Lithium for use in batteries is a major requirement for a transition to electric vehicles, and as such a potential limiting factor in such a transition. In the US, the Infrastructure Investment and Jobs Act requires that all of the materials used in the production of batteries for electric vehicles be sourced within the country by 2030, making the identification of viable sources of lithium a priority for the industry. Recent research has shown that the saline fluids produced as a biproduct of gas and petroleum extraction are often rich in lithium, presenting a potential solution to this problem. 

This appears to be particularly true for Palaeozoic groundwaters from the Appalachian region. One such promising source is the Middle Devonian Marcellus Shale Formation.

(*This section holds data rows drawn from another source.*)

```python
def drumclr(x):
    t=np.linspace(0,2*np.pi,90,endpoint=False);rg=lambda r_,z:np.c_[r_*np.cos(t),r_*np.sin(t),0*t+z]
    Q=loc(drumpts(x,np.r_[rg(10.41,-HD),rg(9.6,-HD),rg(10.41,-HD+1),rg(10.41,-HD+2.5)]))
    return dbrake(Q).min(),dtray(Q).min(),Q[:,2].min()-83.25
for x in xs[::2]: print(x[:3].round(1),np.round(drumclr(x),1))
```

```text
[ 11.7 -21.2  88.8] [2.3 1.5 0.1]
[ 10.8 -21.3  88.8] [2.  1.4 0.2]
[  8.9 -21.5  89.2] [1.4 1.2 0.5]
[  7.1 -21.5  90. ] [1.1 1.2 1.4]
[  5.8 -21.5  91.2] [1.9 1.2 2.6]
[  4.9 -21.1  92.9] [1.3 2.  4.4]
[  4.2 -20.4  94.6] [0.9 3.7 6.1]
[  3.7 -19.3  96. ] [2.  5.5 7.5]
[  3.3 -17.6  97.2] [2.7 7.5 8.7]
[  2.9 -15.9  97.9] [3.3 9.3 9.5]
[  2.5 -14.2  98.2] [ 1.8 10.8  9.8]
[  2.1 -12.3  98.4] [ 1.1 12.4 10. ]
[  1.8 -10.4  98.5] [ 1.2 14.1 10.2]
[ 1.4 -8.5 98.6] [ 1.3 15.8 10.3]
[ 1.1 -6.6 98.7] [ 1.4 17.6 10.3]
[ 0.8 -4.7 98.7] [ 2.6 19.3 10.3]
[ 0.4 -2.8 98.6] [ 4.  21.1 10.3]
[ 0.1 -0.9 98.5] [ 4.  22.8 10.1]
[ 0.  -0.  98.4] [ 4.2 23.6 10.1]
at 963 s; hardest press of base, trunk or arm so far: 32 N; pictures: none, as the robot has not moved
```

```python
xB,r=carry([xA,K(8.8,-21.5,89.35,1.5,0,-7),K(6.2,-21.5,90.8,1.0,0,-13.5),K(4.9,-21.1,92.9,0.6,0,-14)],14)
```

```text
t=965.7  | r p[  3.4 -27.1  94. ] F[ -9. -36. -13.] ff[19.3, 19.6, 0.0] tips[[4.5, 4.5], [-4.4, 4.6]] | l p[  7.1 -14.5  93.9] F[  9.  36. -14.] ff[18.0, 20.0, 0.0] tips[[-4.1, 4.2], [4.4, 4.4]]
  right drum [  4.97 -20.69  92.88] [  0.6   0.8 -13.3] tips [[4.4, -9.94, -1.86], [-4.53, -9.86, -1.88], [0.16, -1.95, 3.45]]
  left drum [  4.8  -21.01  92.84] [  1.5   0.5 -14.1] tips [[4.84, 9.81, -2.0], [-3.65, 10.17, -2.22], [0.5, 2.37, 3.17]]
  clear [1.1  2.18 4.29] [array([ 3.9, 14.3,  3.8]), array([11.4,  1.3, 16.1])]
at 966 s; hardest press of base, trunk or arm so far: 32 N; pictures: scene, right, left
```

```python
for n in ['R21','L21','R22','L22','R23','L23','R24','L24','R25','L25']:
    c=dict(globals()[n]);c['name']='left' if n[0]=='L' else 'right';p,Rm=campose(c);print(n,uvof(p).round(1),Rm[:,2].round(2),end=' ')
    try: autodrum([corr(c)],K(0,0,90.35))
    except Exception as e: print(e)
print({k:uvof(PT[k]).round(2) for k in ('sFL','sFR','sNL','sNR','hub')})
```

The Marcellus Shale is currently worked as an 'unconventional' natural gas field, in which methane is extracted from the shale by means of hydraulic fracturing (fracking), a process by which water, sand and chemicals are forced into buried sediments in order to shock them into releasing trapped hydrocarbons, which can then be extracted for commercial use.

This process has also resulted in the extraction of large amounts of hypersaline groundwater being brought to the surface, for which there is little current use, with the effect that 95% of this is pumped back into the ground in further fracking operations. The total dissolved solids present in the Marcellus Shale groundwater exceed 100 000 mg/L, leading to a requirement for it to be treated before re-injection of the water into the ground can be carried out. A significant proportion of this dissolved material is lithium, derived from layers of volcanic ash within the shale. This high proportion of lithium makes the Marcellus Shale groundwater a potential target for lithium extraction. 

Current extraction infrastructure targeting the Marcellus Shale is concentrated around two hotspots for methane production, one in the northeast of Pennsylvania and one in the southwest of the state. The Marcellus Shale is known to vary in composition over its extent, leading to quite different groundwater chemistry in the two areas. Several previous studies have highlighted the possibility of extracting lithium from Palaeozoic brines, but to date none have considered geochemical variation within these sources, which could have a significant impact on the viability of such projects.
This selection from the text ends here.